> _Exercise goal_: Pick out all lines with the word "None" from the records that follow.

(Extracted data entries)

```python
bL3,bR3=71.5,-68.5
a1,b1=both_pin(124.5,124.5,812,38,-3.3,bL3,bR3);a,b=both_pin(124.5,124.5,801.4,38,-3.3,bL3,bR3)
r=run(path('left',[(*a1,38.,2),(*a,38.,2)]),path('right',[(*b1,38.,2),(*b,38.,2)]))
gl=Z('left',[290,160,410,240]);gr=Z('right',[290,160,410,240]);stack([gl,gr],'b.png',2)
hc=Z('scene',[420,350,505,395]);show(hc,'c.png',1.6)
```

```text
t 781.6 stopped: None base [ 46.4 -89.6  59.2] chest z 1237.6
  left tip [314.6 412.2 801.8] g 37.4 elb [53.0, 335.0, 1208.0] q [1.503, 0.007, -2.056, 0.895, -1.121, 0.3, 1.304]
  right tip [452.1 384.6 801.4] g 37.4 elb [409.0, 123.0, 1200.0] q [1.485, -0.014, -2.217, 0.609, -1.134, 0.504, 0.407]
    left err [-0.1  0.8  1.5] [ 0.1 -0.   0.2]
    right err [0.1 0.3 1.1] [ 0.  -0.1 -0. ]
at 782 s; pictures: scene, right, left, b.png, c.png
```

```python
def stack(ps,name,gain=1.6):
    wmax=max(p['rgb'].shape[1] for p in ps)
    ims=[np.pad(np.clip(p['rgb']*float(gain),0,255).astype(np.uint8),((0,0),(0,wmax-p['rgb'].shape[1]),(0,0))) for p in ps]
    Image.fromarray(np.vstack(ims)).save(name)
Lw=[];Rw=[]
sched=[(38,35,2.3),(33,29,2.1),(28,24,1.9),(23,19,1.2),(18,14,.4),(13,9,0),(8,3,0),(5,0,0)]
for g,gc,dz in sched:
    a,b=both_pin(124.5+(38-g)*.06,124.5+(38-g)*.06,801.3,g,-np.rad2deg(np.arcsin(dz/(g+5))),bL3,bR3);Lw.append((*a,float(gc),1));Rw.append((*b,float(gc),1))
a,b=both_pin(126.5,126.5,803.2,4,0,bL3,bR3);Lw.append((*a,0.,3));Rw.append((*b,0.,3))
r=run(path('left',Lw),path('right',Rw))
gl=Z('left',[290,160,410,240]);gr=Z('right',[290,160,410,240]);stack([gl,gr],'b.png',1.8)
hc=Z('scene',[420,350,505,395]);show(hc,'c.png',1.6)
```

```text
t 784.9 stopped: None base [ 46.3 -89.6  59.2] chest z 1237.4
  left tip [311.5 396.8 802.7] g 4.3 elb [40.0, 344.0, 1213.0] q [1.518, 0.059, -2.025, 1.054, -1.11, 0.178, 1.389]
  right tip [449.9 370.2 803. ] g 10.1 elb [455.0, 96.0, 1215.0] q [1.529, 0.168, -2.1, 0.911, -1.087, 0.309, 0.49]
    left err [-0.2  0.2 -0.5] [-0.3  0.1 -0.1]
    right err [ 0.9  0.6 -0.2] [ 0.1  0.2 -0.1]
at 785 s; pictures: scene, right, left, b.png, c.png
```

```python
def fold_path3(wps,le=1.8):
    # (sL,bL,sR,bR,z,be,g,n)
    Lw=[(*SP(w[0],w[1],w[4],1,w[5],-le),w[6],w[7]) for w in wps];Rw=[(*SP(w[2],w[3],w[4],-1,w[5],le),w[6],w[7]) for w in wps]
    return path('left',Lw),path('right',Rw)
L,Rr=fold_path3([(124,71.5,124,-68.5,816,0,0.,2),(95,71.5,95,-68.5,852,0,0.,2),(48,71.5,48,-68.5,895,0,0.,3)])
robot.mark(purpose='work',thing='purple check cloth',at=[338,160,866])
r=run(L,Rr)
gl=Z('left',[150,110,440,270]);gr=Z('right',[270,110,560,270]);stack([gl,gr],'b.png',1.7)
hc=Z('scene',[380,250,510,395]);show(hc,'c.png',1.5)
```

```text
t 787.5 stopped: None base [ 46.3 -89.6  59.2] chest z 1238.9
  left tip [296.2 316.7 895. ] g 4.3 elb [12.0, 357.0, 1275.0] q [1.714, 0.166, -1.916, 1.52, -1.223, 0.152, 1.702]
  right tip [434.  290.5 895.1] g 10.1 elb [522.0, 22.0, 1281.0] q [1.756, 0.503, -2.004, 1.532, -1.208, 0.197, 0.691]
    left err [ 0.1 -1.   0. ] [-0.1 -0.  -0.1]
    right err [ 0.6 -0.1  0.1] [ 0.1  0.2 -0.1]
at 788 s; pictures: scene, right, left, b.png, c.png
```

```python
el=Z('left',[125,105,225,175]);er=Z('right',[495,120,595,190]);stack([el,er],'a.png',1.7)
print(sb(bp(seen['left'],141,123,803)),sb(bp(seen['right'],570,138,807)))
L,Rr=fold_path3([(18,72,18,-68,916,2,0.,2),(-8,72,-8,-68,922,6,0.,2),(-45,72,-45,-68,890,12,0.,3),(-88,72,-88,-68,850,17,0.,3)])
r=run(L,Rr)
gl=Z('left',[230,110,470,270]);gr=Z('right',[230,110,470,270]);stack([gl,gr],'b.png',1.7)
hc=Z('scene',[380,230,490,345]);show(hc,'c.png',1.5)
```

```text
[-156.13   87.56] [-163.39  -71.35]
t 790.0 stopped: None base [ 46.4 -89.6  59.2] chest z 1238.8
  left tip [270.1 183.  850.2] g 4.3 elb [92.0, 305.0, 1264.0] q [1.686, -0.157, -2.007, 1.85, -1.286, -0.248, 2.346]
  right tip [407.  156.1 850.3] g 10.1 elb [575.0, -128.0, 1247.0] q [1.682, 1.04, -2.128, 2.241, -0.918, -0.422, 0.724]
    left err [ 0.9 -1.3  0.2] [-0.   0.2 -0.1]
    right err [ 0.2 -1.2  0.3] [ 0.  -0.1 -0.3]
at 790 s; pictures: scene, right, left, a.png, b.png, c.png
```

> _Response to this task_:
t 781.6 stopped: None base [ 46.4 -89.6  59.2] chest z 1237.6
t 784.9 stopped: None base [ 46.3 -89.6  59.2] chest z 1237.4
t 787.5 stopped: None base [ 46.3 -89.6  59.2] chest z 1238.9
t 790.0 stopped: None base [ 46.4 -89.6  59.2] chest z 1238.8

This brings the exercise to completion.